One of those papers is the Santa Barbara Independent, a 40,000 circulation paper whose growth in the digital space has suffered because of a legal dispute between its owners according to Robby Robbins, multimedia sales manager. Fortunately for them, the city’s daily, The Santa Barbara News-Press, has had even bigger problems with internal politics, legal woes and diminishing local coverage, giving the Independent room to reassert an edge by making daily news a higher online priority. “We're pulling back to do more investigative and feature writing, and they’re just making it easier,” Robbins said of the News-Press.

The Boise Weekly, a 32,000 circulation paper known for its left-leaning voice in red state Idaho, has also taken to shifting its brand around daily news. “Now we’ve got a pretty solid reputation as a hard news source, particularly online,” said Rachael Daigle, its editor, who also cited constrictions within the city’s daily, the Idahao Statesman, as having opened a space for them to compete.

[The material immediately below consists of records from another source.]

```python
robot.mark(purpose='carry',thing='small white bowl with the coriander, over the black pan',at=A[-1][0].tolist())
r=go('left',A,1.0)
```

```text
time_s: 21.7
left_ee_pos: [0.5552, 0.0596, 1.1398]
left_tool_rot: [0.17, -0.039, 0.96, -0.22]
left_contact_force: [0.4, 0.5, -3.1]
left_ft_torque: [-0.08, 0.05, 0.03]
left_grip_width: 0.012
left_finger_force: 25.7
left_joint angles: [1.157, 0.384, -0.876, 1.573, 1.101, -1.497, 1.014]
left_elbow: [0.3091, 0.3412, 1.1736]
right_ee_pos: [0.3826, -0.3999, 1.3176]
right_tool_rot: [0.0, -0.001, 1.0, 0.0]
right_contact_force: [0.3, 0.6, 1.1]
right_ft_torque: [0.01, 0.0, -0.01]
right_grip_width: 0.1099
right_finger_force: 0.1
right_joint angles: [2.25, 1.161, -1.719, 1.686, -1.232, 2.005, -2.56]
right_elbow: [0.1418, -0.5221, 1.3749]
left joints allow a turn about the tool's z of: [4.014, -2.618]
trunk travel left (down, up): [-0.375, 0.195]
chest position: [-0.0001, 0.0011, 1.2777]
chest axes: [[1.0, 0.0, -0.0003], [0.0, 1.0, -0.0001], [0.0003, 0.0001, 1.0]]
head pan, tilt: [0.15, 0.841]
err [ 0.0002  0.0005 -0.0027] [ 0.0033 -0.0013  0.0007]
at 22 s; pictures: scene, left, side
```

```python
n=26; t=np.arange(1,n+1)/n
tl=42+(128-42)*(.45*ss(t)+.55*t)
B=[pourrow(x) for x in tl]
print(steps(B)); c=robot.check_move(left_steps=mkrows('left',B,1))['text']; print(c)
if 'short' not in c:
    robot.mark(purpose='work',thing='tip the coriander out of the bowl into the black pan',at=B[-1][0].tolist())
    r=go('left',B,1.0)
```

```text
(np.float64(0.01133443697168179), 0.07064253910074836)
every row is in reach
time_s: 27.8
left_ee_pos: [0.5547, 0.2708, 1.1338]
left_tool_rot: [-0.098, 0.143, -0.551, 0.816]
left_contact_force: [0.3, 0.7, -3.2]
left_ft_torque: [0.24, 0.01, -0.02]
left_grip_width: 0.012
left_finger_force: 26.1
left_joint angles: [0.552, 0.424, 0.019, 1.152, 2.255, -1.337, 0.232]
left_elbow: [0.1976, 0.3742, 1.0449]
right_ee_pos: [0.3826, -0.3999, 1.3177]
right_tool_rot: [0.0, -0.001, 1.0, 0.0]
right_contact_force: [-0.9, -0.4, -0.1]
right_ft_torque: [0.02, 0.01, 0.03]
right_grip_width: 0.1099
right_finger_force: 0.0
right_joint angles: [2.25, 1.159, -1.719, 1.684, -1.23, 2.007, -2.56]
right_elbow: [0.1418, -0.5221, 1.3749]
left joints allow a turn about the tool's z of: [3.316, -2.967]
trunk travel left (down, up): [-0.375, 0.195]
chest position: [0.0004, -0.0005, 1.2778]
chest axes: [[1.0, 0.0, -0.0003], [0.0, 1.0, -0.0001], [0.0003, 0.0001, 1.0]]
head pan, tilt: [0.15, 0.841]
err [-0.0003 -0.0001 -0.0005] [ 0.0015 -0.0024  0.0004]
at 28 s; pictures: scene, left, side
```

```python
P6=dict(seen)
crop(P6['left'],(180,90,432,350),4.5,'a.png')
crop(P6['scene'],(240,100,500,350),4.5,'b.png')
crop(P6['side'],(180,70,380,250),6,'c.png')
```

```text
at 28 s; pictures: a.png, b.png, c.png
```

And Richard Meeker, publisher of the Willamette Week, an 80,000-plus circulation paper in Portland, Ore., said cutbacks at the daily Oregonian also presented an opportunity for his staff. “From a media point of view, the strangest thing is to see our daily newspaper being perceived by the citizens as losing interest,” Meeker said. “And we organize ourselves around the principle that there are events or trends that others are either ignoring or covering incorrectly.”

So maybe in an era of diminished city coverage by the daily, alt media’s ramping up hard news is the way to stick it to The Man, after all.

One area where they’re not quite sticking it yet is profits, however. According to Mark Hanzlik, executive director of the Alternative Weekly Network, an ad network for 150 mostly small- and medium-sized alt papers around the country, most papers are making less than 5% of their revenue from digital with the rare few edging towards 20%.